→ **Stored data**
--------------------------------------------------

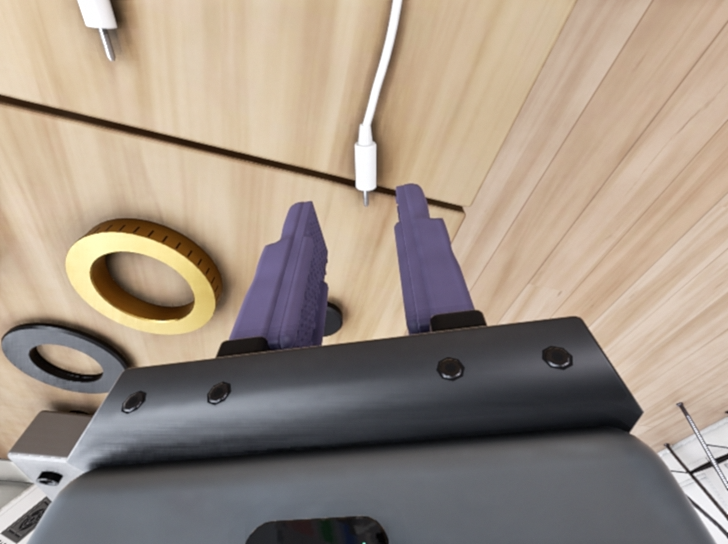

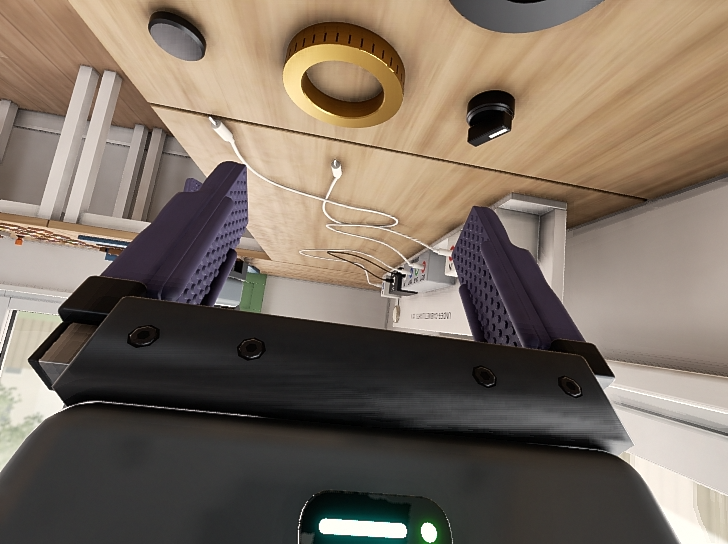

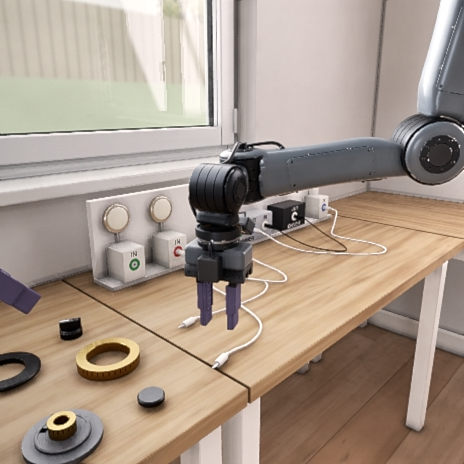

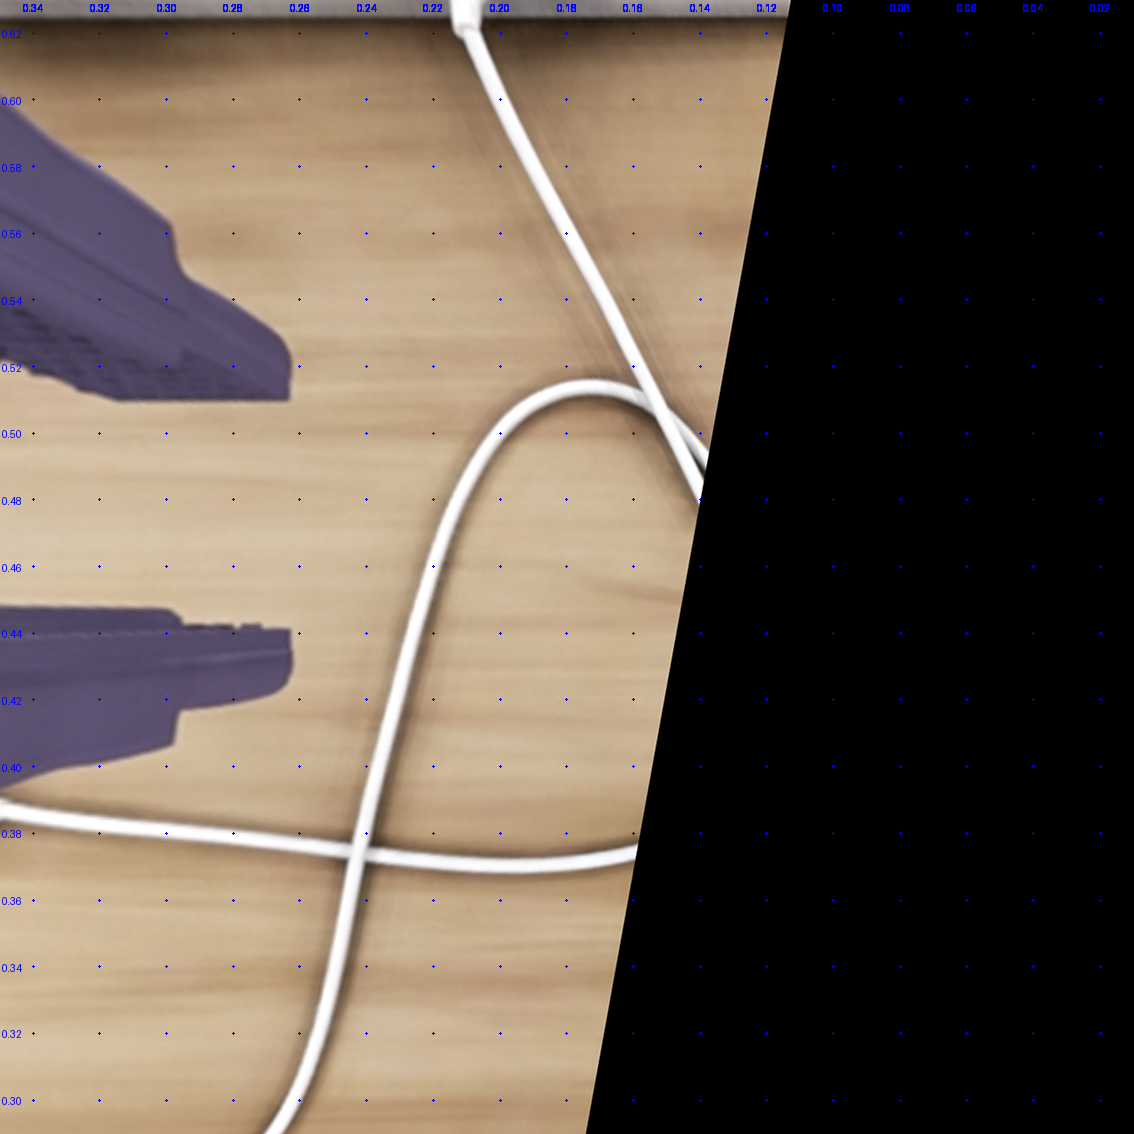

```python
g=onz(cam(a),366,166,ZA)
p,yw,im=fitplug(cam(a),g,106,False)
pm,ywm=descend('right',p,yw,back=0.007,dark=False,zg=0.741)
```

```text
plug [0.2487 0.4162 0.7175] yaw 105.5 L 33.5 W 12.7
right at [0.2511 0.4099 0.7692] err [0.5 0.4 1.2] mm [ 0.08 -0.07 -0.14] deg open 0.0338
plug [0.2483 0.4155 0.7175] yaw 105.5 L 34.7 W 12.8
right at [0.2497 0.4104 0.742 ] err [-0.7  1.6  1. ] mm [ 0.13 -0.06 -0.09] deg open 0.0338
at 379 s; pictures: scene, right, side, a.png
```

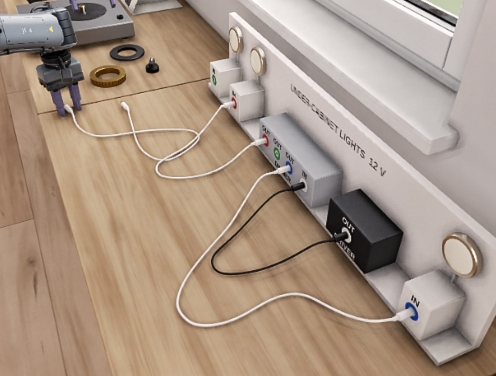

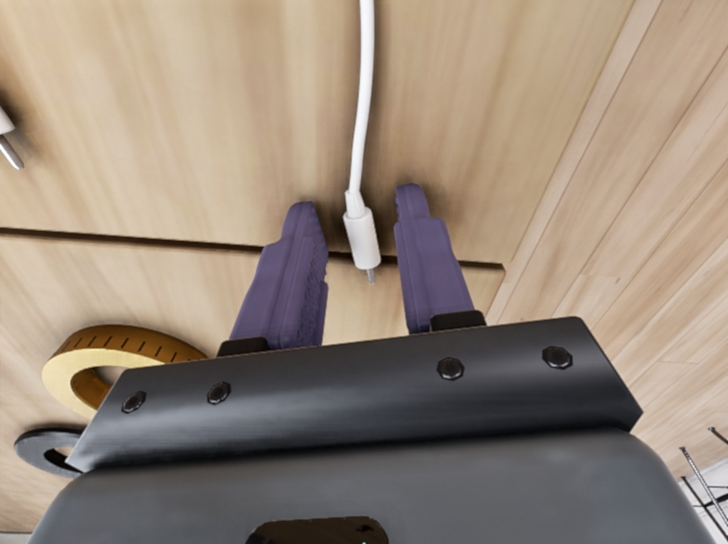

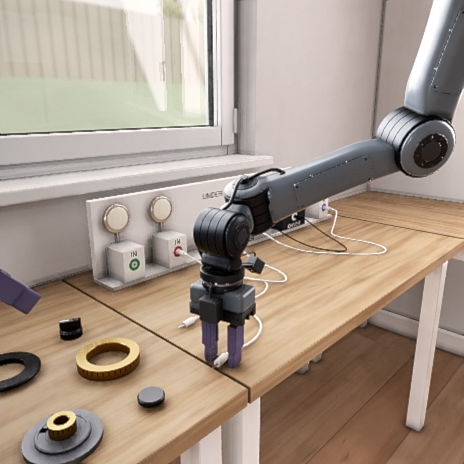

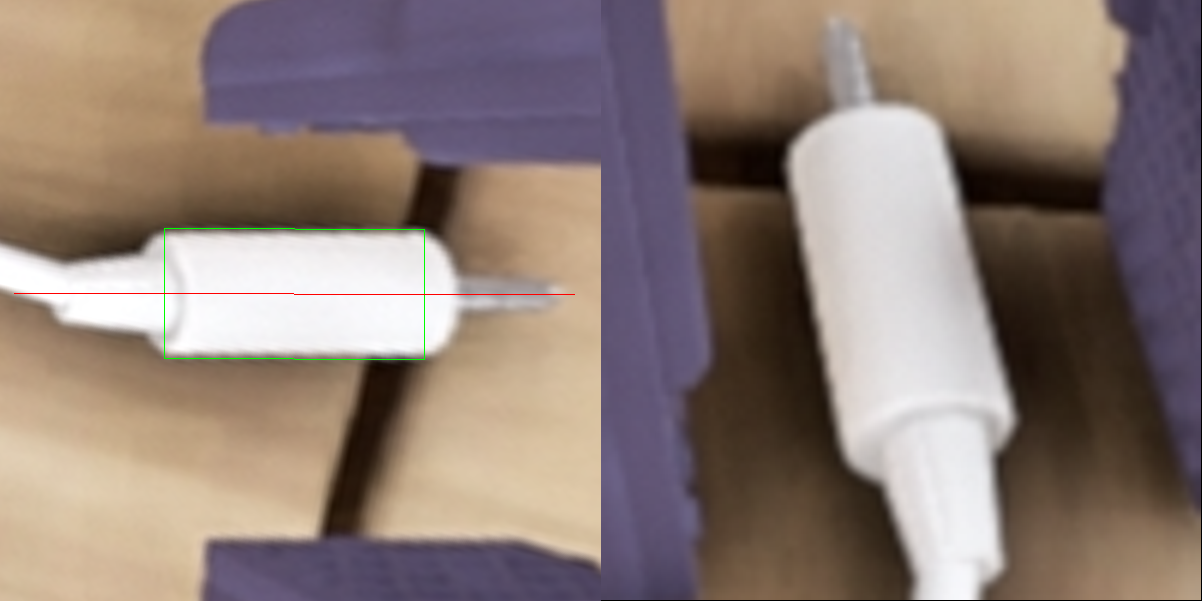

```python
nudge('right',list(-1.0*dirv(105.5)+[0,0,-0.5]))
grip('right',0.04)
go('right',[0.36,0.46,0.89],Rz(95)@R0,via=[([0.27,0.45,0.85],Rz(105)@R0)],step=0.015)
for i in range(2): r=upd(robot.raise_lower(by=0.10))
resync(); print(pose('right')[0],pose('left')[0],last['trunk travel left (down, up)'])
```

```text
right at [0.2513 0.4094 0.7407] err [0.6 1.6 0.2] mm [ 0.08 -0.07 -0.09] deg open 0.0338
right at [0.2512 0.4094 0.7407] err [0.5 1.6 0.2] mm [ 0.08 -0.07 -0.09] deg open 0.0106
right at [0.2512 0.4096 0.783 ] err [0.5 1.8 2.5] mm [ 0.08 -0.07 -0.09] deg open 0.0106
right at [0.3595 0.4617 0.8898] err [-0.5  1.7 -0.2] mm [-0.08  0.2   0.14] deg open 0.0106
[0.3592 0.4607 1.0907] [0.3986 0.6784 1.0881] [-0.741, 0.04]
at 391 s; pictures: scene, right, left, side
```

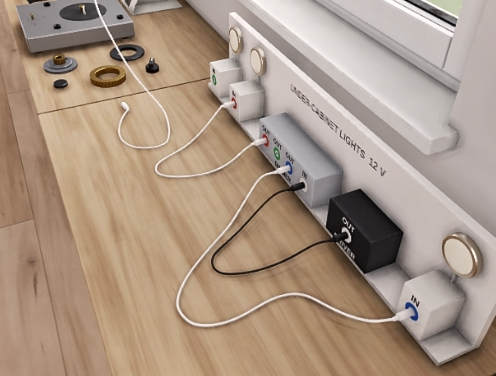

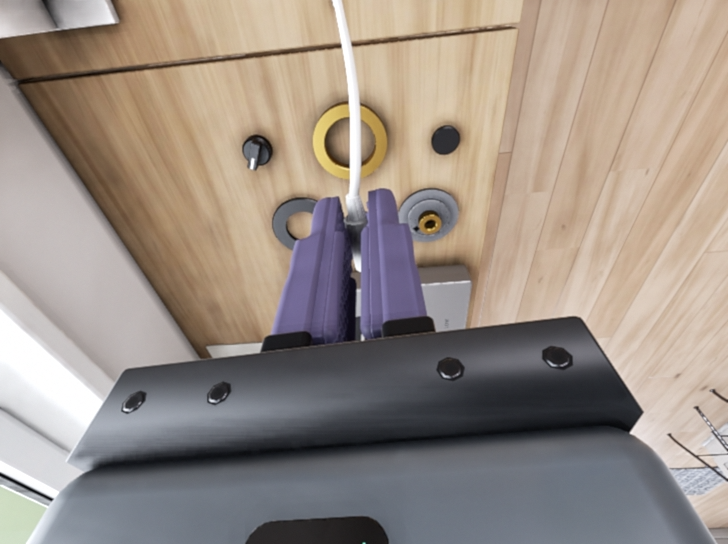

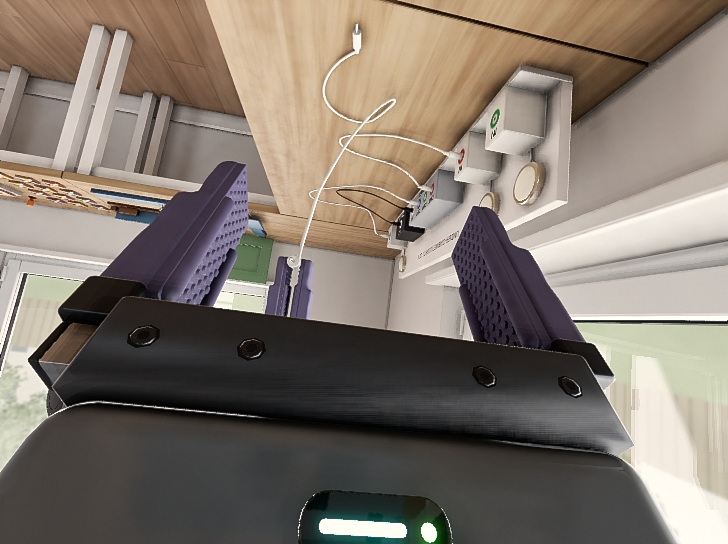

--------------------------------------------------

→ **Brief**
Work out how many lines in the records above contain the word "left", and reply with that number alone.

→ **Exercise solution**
2